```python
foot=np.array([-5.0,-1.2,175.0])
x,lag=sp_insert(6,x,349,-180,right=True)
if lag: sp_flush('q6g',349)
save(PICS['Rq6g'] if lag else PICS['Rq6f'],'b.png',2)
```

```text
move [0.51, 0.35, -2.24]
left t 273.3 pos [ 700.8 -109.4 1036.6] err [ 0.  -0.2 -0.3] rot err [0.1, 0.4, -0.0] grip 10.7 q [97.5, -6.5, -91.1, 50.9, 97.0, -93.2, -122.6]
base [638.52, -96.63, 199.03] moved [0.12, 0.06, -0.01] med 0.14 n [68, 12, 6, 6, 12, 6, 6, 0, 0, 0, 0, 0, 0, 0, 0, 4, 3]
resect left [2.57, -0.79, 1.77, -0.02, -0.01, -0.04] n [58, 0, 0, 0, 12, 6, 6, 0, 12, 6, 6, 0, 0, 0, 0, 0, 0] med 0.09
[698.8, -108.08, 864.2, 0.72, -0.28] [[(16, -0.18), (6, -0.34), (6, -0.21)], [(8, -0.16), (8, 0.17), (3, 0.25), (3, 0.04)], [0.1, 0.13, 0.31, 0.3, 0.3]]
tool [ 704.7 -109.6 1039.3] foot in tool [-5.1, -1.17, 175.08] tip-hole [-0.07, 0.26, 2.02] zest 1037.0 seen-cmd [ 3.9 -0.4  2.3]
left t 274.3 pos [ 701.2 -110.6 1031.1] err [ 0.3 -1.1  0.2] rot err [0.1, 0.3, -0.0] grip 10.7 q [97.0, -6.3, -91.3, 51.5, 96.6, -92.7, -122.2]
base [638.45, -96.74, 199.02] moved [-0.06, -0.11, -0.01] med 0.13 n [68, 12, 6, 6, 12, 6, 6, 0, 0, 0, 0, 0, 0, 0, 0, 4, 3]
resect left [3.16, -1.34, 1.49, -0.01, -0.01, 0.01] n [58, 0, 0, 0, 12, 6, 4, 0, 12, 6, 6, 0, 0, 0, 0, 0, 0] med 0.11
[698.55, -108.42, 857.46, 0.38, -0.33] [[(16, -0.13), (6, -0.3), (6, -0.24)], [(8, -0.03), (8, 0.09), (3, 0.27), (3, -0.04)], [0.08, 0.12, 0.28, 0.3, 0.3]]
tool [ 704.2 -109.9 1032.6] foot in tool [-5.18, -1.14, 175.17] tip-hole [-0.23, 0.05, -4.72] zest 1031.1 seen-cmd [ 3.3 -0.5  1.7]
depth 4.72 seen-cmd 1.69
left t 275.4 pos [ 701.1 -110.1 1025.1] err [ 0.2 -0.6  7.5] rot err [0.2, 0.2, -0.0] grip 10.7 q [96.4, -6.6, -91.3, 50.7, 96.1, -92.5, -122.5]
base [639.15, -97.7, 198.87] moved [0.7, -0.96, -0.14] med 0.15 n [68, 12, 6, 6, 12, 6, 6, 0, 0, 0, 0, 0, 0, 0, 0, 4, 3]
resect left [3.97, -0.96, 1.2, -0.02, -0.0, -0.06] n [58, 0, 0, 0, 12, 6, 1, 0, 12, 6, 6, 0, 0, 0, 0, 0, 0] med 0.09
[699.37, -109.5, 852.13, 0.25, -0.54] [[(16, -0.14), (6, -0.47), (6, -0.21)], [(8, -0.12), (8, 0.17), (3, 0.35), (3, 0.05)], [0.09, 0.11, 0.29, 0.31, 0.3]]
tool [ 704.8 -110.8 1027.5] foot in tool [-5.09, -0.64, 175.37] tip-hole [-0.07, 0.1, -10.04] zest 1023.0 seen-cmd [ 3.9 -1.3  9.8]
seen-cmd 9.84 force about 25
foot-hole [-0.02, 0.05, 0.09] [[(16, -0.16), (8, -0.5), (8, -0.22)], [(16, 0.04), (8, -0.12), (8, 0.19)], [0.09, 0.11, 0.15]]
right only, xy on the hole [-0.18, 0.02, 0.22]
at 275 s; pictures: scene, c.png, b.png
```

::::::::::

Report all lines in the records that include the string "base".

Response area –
base [638.52, -96.63, 199.03] moved [0.12, 0.06, -0.01] med 0.14 n [68, 12, 6, 6, 12, 6, 6, 0, 0, 0, 0, 0, 0, 0, 0, 4, 3]
base [638.45, -96.74, 199.02] moved [-0.06, -0.11, -0.01] med 0.13 n [68, 12, 6, 6, 12, 6, 6, 0, 0, 0, 0, 0, 0, 0, 0, 4, 3]
base [639.15, -97.7, 198.87] moved [0.7, -0.96, -0.14] med 0.15 n [68, 12, 6, 6, 12, 6, 6, 0, 0, 0, 0, 0, 0, 0, 0, 4, 3]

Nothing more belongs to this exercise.